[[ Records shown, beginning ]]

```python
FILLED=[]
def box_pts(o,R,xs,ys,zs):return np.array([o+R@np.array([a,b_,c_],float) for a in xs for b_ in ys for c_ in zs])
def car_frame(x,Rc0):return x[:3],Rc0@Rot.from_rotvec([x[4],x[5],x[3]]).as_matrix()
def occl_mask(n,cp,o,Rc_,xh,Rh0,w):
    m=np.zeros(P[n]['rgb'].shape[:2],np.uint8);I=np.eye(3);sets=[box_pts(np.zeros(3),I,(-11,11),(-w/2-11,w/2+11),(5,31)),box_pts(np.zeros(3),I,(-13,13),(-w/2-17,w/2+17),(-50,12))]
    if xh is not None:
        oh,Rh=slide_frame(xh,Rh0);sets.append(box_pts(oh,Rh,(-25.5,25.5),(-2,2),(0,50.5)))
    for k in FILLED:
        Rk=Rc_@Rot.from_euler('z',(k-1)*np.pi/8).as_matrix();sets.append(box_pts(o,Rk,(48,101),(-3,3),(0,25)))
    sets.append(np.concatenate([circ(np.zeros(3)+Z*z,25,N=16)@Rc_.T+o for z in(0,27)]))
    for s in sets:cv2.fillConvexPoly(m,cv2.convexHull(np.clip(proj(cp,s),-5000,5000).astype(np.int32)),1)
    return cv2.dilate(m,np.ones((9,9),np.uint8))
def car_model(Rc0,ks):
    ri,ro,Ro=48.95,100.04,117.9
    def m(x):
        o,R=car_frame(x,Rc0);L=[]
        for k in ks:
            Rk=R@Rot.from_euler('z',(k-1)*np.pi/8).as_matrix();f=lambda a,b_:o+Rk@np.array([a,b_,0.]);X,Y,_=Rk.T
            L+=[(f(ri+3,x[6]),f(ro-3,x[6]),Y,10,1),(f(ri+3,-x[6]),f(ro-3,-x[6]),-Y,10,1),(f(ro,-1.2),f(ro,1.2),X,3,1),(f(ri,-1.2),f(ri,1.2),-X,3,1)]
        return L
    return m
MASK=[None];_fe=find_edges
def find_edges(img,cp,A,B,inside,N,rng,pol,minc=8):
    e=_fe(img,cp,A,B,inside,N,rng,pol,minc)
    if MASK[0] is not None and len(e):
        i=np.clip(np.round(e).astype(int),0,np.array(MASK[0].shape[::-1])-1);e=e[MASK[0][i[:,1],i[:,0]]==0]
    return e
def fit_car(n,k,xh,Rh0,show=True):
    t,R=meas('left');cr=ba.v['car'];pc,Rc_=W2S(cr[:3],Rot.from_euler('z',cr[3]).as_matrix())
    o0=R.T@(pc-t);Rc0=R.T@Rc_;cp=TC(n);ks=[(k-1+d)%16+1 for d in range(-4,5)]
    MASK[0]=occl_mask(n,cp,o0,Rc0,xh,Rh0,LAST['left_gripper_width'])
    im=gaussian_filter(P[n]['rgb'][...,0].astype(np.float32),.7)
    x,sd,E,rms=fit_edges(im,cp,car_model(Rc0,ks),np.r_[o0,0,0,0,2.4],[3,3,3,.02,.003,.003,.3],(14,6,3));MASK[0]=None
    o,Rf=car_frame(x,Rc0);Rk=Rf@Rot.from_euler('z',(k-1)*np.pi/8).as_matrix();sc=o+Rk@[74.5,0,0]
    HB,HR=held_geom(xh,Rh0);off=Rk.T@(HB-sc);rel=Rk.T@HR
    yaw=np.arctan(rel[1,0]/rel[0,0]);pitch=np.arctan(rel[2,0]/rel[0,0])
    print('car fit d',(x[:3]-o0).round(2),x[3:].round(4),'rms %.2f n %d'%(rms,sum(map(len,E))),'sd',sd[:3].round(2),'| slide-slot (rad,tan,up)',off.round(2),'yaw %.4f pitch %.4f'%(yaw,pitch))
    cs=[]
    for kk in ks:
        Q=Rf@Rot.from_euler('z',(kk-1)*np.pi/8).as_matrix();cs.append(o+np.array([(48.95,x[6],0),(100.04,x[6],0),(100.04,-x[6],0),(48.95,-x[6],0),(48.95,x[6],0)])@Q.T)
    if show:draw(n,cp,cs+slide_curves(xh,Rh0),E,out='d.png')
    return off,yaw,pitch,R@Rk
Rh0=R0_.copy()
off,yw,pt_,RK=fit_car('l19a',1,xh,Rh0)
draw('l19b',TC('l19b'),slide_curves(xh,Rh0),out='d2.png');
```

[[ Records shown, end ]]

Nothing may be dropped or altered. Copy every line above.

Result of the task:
```python
FILLED=[]
def box_pts(o,R,xs,ys,zs):return np.array([o+R@np.array([a,b_,c_],float) for a in xs for b_ in ys for c_ in zs])
def car_frame(x,Rc0):return x[:3],Rc0@Rot.from_rotvec([x[4],x[5],x[3]]).as_matrix()
def occl_mask(n,cp,o,Rc_,xh,Rh0,w):
    m=np.zeros(P[n]['rgb'].shape[:2],np.uint8);I=np.eye(3);sets=[box_pts(np.zeros(3),I,(-11,11),(-w/2-11,w/2+11),(5,31)),box_pts(np.zeros(3),I,(-13,13),(-w/2-17,w/2+17),(-50,12))]
    if xh is not None:
        oh,Rh=slide_frame(xh,Rh0);sets.append(box_pts(oh,Rh,(-25.5,25.5),(-2,2),(0,50.5)))
    for k in FILLED:
        Rk=Rc_@Rot.from_euler('z',(k-1)*np.pi/8).as_matrix();sets.append(box_pts(o,Rk,(48,101),(-3,3),(0,25)))
    sets.append(np.concatenate([circ(np.zeros(3)+Z*z,25,N=16)@Rc_.T+o for z in(0,27)]))
    for s in sets:cv2.fillConvexPoly(m,cv2.convexHull(np.clip(proj(cp,s),-5000,5000).astype(np.int32)),1)
    return cv2.dilate(m,np.ones((9,9),np.uint8))
def car_model(Rc0,ks):
    ri,ro,Ro=48.95,100.04,117.9
    def m(x):
        o,R=car_frame(x,Rc0);L=[]
        for k in ks:
            Rk=R@Rot.from_euler('z',(k-1)*np.pi/8).as_matrix();f=lambda a,b_:o+Rk@np.array([a,b_,0.]);X,Y,_=Rk.T
            L+=[(f(ri+3,x[6]),f(ro-3,x[6]),Y,10,1),(f(ri+3,-x[6]),f(ro-3,-x[6]),-Y,10,1),(f(ro,-1.2),f(ro,1.2),X,3,1),(f(ri,-1.2),f(ri,1.2),-X,3,1)]
        return L
    return m
MASK=[None];_fe=find_edges
def find_edges(img,cp,A,B,inside,N,rng,pol,minc=8):
    e=_fe(img,cp,A,B,inside,N,rng,pol,minc)
    if MASK[0] is not None and len(e):
        i=np.clip(np.round(e).astype(int),0,np.array(MASK[0].shape[::-1])-1);e=e[MASK[0][i[:,1],i[:,0]]==0]
    return e
def fit_car(n,k,xh,Rh0,show=True):
    t,R=meas('left');cr=ba.v['car'];pc,Rc_=W2S(cr[:3],Rot.from_euler('z',cr[3]).as_matrix())
    o0=R.T@(pc-t);Rc0=R.T@Rc_;cp=TC(n);ks=[(k-1+d)%16+1 for d in range(-4,5)]
    MASK[0]=occl_mask(n,cp,o0,Rc0,xh,Rh0,LAST['left_gripper_width'])
    im=gaussian_filter(P[n]['rgb'][...,0].astype(np.float32),.7)
    x,sd,E,rms=fit_edges(im,cp,car_model(Rc0,ks),np.r_[o0,0,0,0,2.4],[3,3,3,.02,.003,.003,.3],(14,6,3));MASK[0]=None
    o,Rf=car_frame(x,Rc0);Rk=Rf@Rot.from_euler('z',(k-1)*np.pi/8).as_matrix();sc=o+Rk@[74.5,0,0]
    HB,HR=held_geom(xh,Rh0);off=Rk.T@(HB-sc);rel=Rk.T@HR
    yaw=np.arctan(rel[1,0]/rel[0,0]);pitch=np.arctan(rel[2,0]/rel[0,0])
    print('car fit d',(x[:3]-o0).round(2),x[3:].round(4),'rms %.2f n %d'%(rms,sum(map(len,E))),'sd',sd[:3].round(2),'| slide-slot (rad,tan,up)',off.round(2),'yaw %.4f pitch %.4f'%(yaw,pitch))
    cs=[]
    for kk in ks:
        Q=Rf@Rot.from_euler('z',(kk-1)*np.pi/8).as_matrix();cs.append(o+np.array([(48.95,x[6],0),(100.04,x[6],0),(100.04,-x[6],0),(48.95,-x[6],0),(48.95,x[6],0)])@Q.T)
    if show:draw(n,cp,cs+slide_curves(xh,Rh0),E,out='d.png')
    return off,yaw,pitch,R@Rk
Rh0=R0_.copy()
off,yw,pt_,RK=fit_car('l19a',1,xh,Rh0)
draw('l19b',TC('l19b'),slide_curves(xh,Rh0),out='d2.png');
```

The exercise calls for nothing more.